Но вернусь к началу, к той мысли о Попове, что посетила меня буквально вчера, 10 декабря, в день рожденья Мастера.
Я подумала, что для десятилетнего Вити, росшего в войну без отца в голодном и разоренном Бежецке, весть, принесенная учительницей пения, что в Москве открывается хоровое училище-интернат для мальчиков, была спасительной.
Витина мама, по рассказу самого Попова, была на деревне «плакальщицей», то есть исполняла тот старинный обряд проводов покойника, который в советской — военной и послевоенной — действительности стал по существу избыточен. Всех мертвых не оплачешь.

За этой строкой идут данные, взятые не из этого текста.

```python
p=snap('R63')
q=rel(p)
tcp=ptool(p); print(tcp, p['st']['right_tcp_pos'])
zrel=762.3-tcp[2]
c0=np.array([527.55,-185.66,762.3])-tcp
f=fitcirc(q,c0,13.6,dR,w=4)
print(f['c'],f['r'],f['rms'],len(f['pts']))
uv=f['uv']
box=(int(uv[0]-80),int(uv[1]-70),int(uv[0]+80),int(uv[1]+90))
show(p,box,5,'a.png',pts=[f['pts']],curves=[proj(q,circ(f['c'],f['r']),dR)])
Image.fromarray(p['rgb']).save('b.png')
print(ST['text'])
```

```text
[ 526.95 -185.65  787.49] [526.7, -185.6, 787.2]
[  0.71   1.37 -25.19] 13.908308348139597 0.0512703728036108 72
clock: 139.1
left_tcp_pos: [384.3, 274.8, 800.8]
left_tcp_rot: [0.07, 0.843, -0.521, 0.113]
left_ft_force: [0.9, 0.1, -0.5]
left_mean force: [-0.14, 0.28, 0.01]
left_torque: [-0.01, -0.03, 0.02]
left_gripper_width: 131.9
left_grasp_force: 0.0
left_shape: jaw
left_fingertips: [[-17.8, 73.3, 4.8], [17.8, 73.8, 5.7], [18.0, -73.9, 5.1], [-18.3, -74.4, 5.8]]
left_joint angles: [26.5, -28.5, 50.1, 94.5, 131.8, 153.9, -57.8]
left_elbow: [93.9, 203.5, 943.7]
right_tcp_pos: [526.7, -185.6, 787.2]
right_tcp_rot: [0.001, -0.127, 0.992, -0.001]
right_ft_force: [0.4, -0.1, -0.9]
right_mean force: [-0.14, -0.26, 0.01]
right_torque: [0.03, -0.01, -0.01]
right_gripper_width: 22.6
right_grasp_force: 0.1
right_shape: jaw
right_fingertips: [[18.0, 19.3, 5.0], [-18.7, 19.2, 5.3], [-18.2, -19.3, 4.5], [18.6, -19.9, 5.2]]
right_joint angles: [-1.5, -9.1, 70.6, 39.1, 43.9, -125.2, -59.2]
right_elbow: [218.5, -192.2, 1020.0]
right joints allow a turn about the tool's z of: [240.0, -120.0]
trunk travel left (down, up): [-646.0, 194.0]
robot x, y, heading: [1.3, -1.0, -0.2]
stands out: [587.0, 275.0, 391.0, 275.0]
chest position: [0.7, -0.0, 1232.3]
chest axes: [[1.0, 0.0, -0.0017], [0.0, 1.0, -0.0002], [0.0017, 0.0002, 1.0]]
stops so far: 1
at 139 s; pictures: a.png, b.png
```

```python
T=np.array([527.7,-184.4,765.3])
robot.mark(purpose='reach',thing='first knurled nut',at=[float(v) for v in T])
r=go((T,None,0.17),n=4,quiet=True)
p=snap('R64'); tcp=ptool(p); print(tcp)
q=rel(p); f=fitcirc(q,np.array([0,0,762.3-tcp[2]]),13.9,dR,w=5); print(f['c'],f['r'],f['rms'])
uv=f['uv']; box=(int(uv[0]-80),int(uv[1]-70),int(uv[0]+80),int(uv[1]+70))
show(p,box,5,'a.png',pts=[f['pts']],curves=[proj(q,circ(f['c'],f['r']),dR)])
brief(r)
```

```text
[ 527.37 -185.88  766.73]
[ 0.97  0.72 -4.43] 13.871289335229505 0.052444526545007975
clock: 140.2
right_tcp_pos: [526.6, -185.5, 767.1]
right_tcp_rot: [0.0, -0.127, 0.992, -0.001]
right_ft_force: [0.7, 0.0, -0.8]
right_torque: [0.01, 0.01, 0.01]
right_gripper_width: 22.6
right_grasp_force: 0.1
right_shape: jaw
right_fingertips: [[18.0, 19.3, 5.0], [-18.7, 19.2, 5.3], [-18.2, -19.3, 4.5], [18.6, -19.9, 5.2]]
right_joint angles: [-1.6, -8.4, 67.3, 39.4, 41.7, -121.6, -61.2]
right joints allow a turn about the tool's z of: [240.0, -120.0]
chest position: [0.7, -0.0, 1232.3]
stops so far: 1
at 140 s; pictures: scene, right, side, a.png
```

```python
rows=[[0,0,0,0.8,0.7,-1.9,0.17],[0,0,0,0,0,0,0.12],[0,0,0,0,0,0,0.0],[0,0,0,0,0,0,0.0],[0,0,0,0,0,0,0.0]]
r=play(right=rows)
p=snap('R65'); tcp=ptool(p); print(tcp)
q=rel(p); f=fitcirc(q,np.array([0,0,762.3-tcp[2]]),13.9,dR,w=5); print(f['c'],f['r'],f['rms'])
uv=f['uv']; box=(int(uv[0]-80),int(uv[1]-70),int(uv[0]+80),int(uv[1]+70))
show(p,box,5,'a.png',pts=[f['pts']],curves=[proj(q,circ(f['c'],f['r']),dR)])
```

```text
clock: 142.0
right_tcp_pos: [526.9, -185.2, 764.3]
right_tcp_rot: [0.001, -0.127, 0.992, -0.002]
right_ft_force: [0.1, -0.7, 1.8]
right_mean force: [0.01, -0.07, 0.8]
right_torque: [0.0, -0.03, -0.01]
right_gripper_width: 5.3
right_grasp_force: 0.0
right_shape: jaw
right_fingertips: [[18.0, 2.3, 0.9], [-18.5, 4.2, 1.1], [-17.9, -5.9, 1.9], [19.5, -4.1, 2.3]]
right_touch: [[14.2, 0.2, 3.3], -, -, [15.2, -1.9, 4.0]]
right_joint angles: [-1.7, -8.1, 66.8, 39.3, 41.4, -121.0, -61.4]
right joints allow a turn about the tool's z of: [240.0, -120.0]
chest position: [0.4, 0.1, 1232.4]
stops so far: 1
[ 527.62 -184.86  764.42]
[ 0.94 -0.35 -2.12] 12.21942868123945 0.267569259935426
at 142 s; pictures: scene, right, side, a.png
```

Странная материнская профессия, в которой сочетались народное искусство и религиозная экзальтация, не могла не отразиться на сыне — человеке редкой сдержанности, запрятавшем экзальтацию, как и религиозное чувство глубоко в подсознание, но не отказавшегося от них.
Мать успела привезти Витю в Москву и отдать его в руки Александра Васильевича Свешникова. Свешников стал учителем, указал тот уровень и приобщил к тем традициям, что вели еще от дореволюционной хоровой школы, Свешников вывел на дорогу и указал путь — хор, хоровое пение. Это и было спасением.
Виктор Попов
Остальное зависело уже от него самого — талантливого, волевого, целенаправленного паренька, рано оставшегося сиротой, но ясно осознавшего, каким богатством наделил его учитель.
Как бывшая хористка могу сказать: нет ничего прекраснее тех минут, когда хор, подчиняясь магическим движениям дирижера на волне вдохновения улетает в горние выси. Дорогого стоят эти минуты, редки они, и много нужно потрудиться над звуком и смыслом, чтобы свершилось это чудо на сцене. Одним из тех хормейстеров и дирижеров, которым удавалось извлечь из хора не просто звуки, а нечто божественное, был Виктор Сергеевич Попов.
Когда-нибудь о нем, хормейстере, поцелованном Богом, воспитателе хористов и вокалистов, создателе Большого детского хора, Академии пения, напишу большую статью. А сейчас ограничусь только несколькими «случаями».
В материале, показанном на ТВ к 80-летию рано умершего (всего 73 года) маэстро его повзрослевшие воспитанники часто вспоминали строгость, пунктуальность и даже придирчивость учителя. Что было, то было, причем с молодости. Снимал часы, клал их на крышку рояля — и ровно в срок начинал занятия. Кто опоздал — ждал за дверью и попадал в репетиционный зал не раньше, чем давал внятные объяснения своему опозданию.
Однажды и я попала в эту конфузную и неприятную ситуацию. Зима… из нашего Перова добраться до Ленинских гор — это потратить минимум полтора часа в ледяном автобусе, на метро и в долгом забеге по сугробам до Дворца пионеров… И вот, замерзшая и дрожащая, стою перед Поповым в ряду таких же опоздавших. Такое ощущение, что для него все одинаковы, он никого не выделяет, и обстоятельства для него не важны. Мое объяснение, что опоздала, так как долго ждала автобуса, явно его не устраивает. — Садись, — взгляд суров, как и после объяснения мальчишки-соседа, что опоздал, так как проспал.